Sie raucht wie ein Schlot, spricht ein Englisch mit sehr deutschem Akzent, führt ein offenes Haus und ein geselliges Leben im New Yorker Exil. Sie scheut keine politische Auseinandersetzung, und wenn dabei Freundschaften auf der Strecke bleiben, wirkt das wie ein Kollateralschaden: nicht schön, aber eben unvermeidbar. Tief im Inneren aber leidet sie darunter. Barbara Sukowa ist als Hannah Arendt einfach großartig, und der Kinofilm ist rundum zu empfehlen.
Eigentlich hatte ich erwartet – und der Trailer legt das ja auch nah – , dass der Film sich hauptsächlich um Hannah Arendts These von der Banalität des Bösen dreht. Dieser unangenehme Befund, dem Nazi-Verbrecher Eichmann, aus Argentinien nach Israel entführt und dort vor Gericht gestellt, trotz allem nicht den Status eines Monsters zuzugestehen. Stattdessen sieht sie in ihm einen schlichten Bürokraten des Todes, einer, der nicht weiter nachdenkt, über das was er tut. Wenn einer wie Eichmann keine Bestie war, sondern normal, “wie du und ich”, und wenn der Charakterzug, der ihn das tun ließ, was er tat, banal, also allgemeingültig und weitverbreitet war – was heißt das dann für “dich und mich”? Vor allem in Deutschland werden sich viele dieser Frage nicht gerne gestellt haben.
Der Film von Margarethe von Trotta stellt aber eine andere Kontroverse in den Mittelpunkt des Streits, den Hannah Arendt mit Freunden, Arbeitgeber und Öffentlichkeit ausficht: Sie beschreibt die Rolle der von den Nazis zwangsweise installierten “Judenräte” und legt dar, wie diese an Verfolgung und Vernichtung mitwirkten. Hannah Arendt spricht offen über Kooperation. Schmerzhaft und kaum zu ertragen war das, vor allem dort, wo Eichmann der Prozess gemacht wurde, in Jerusalem, aber auch in Hannah Arendts unmittelbaren Umfeld aus Überlebenden und Exilanten.

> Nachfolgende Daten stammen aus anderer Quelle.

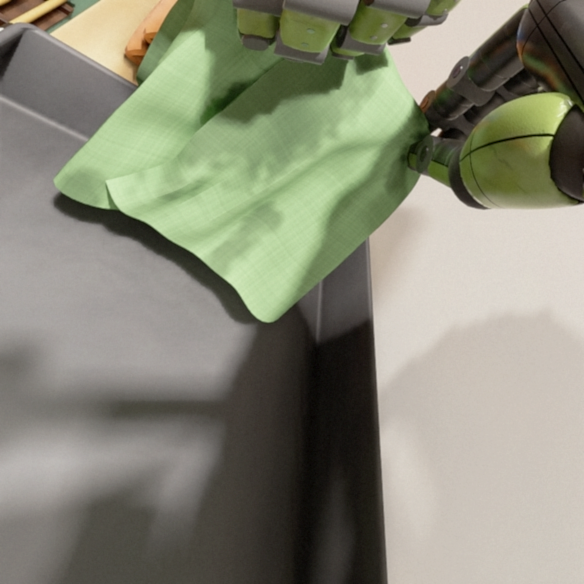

Als Ikone des Antifaschismus eignet sich Hannah Arendt nicht, das macht der Film ganz gut deutlich. Sie stellt wissenschaftliche Maßstäbe in den Vordergrund, auch um den Preis, dass moralische Maßstäbe dahinter verblassten. Und starke Frau, die sie war, eignet sie sich dennoch auch nicht recht als Ikone des Feminismus: Frauen, sagt sie in einem Interview mit Günter Gaus von 1964, sollten keine Führungspositionen haben – dass Frauen Befehle erteilen, schicke sich nicht. Da sei sie ganz altmodisch. Und fast im gleichen Atemzug lässt sie ihren Gesprächspartner alt aussehen, als der sie fragt, ob ihr die Wirkung ihrer Arbeit wichtig sei. Ihre Antwort: “Männer wollen immer furchtbar gern wirken… Ich will verstehen.”